Piel de hielo
Si pudiera
remover conciencias desde este diminuto espacio, arrebatar de un soplido el
gélido aliento que desprende tu pecho, tu piel de hielo y piedra, agitar tu
hierática estampa cuando paseas la vista ante las líneas escritas; suavizar tu
gesto torcido… pero estás predispuesto al ateísmo, consumido por la ciega
doctrina que te inyectas a diario. Con asaz indiferencia pasas de largo cuando
lees que el viejo centro se remueve, que sus gentes piden ayuda. Qué lejos te
queda todo esto, ¿verdad? Y te suena a cantinela de banderas y a perorata de
rufianes con ínfulas de grandeza, a pulso de envidiosos, a revancha política. Tú,
que ya has vivido tanto y crees saberlo todo.
Vives en un
barrio acomodado, en pleno corazón de hierro y hormigón de una ciudad que
parece haber olvidado sus raíces, y acaso te dignas a pisar estas mismas calles
cuando el jolgorio popular así lo aconseja. Vienes pocas veces, y cuando lo
haces te sientas en un velador ganado con prisas. Caña y tapa, baile y fiesta. Apenas
echas un vistazo a las murallas, a los viejos edificios cargados de polvo e historia,
porque sólo te importan cuando acuden tus visitas, aquellos furtivos parientes
ante los que pretendes sacar pecho. Pero no tienes fe, y eso se nota. Te calan.

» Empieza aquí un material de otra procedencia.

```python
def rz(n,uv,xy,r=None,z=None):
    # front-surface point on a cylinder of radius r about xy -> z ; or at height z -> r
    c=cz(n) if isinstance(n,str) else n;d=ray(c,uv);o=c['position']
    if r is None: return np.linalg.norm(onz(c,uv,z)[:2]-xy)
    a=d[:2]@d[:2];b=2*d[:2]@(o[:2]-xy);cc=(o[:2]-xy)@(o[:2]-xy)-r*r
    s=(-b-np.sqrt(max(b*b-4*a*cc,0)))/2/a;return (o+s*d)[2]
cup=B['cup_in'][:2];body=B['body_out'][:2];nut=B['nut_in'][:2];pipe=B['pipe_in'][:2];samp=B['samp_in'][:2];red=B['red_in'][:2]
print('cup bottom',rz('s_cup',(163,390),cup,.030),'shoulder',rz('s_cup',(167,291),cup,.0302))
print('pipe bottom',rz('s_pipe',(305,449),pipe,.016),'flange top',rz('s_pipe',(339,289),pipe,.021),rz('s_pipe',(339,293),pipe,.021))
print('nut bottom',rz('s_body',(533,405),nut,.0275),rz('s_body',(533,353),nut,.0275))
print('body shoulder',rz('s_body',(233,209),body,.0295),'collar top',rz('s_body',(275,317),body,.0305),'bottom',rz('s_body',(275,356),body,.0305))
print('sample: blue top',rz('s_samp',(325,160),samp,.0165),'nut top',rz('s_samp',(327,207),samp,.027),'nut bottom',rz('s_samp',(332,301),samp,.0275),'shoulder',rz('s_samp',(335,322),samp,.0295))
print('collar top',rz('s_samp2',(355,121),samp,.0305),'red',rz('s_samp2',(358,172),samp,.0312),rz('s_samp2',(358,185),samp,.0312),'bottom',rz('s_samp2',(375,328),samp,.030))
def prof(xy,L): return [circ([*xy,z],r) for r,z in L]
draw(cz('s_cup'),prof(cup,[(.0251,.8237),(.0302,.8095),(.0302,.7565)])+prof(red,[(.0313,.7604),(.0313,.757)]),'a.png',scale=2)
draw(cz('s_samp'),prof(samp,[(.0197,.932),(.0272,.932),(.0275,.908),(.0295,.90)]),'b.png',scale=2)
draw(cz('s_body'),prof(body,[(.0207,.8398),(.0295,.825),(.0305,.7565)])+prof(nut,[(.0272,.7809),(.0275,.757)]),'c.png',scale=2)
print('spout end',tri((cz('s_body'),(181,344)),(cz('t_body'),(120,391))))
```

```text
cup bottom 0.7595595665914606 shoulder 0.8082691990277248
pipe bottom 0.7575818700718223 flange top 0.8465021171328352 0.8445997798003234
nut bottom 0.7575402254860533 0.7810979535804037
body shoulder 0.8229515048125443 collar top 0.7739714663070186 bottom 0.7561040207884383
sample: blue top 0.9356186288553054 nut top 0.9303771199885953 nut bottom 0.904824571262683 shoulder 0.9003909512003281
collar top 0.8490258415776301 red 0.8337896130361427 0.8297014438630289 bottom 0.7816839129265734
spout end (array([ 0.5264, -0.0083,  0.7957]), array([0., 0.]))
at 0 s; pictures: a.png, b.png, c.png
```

Tú, que no te planteas salirte de la ruta a las que tus pies bien calzados te tienen
habituado; tú, que miras con marginal desdén esas otras calles que también son
nuestras, que alabas con la boca chica cuanto del pasado queda en pie, que
careces del deseo de hacerlo tuyo y admirarlo. Tú eres parte del problema. Y
quizás sea porque realmente odias. Odias sus calles porque jamás las sentiste
como tuyas. Odias su gris tristeza, su ruinosa visión, su acento mestizo, su
proximidad lejana. Por eso ya no te importan.
No tienes fe, y
esta carencia te impide creer en aquellos que aún la tienen. Ves fantasmas
porque cuanto queda de romántico en ti ya está muerto. Eres piedra como la
Alcazaba, polvo como el Campillo, yermo y ruinoso como sus alargadas sombras. Pero
hubo un tiempo en que alguien cercano te habló del barrio con una sonrisa en la
boca. Siempre hay un padre, una madre, un abuelo, un vecino, un recuerdo vago y
lejano de quien aquí fue feliz y echa de menos todo lo que se ha perdido. Lo
has olvidado, es cierto, y te importuna tener que recordar ahora que estás tan
seguro de todo lo que sabes. El Casco Antiguo es así -concluyes-, marginal y
peligroso, y “nada” es lo que estás dispuesto a hacer por enmendarlo. Tu
púlpito de frío asfalto no da para causas perdidas, para las siniestras voces
que atentan contra el dogma. Cambias de tercio. Pasas página en el diario mientras
tomas un café. Ayer ganó tu equipo y un fulano borracho se estampó contra un
semáforo. Hoy iremos al Faro. Así da gusto.